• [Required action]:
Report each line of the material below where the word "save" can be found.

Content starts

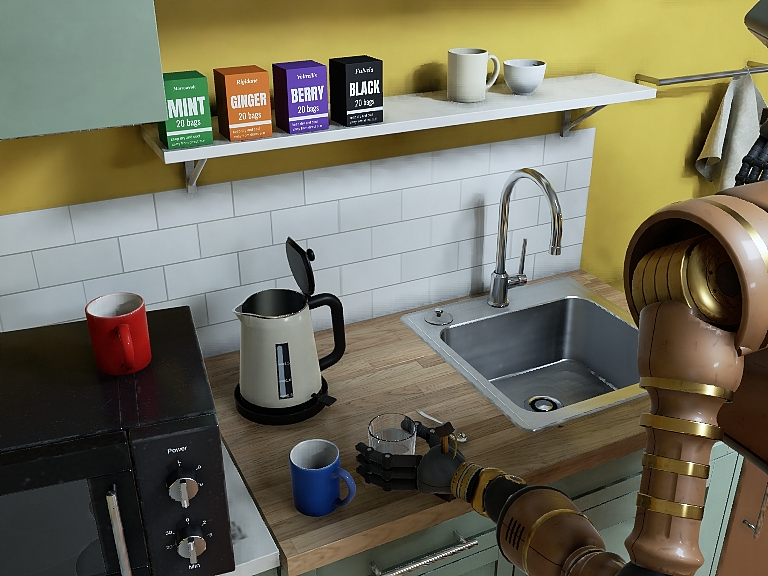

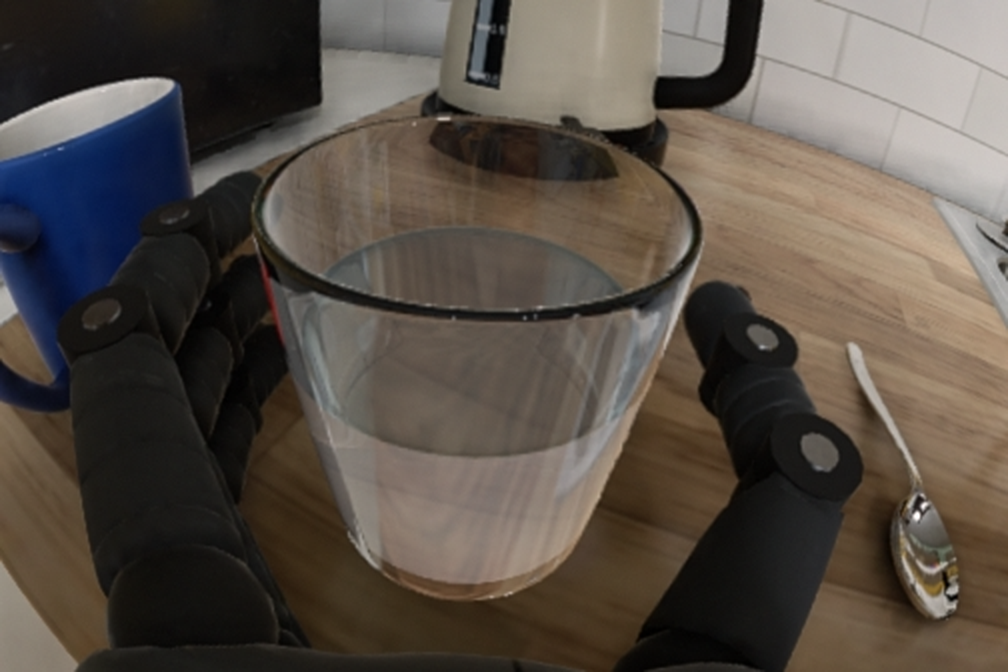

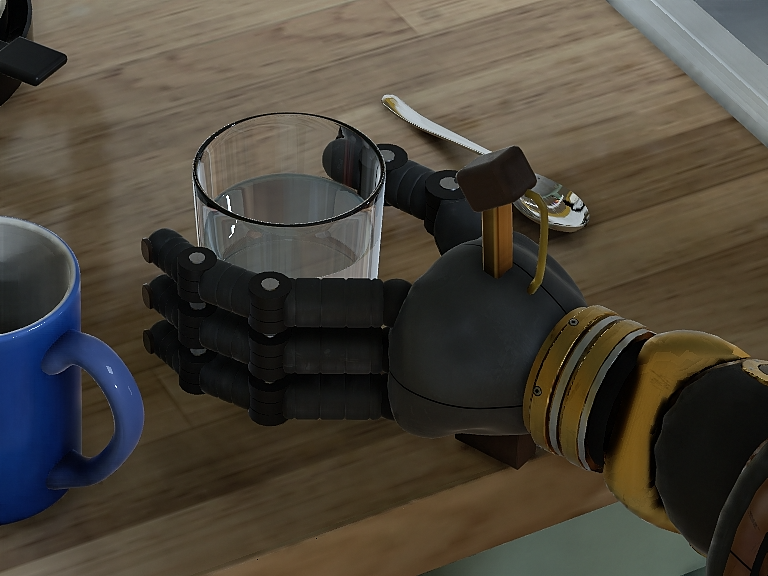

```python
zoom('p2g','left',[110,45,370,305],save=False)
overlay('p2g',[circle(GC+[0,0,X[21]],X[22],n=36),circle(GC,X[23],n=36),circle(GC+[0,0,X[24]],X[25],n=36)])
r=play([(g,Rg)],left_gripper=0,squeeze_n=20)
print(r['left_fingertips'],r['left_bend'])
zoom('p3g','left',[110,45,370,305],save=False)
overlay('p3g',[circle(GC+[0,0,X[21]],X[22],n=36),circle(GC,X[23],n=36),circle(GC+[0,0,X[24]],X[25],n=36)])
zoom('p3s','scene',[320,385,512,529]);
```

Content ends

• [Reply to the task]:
zoom('p2g','left',[110,45,370,305],save=False)
zoom('p3g','left',[110,45,370,305],save=False)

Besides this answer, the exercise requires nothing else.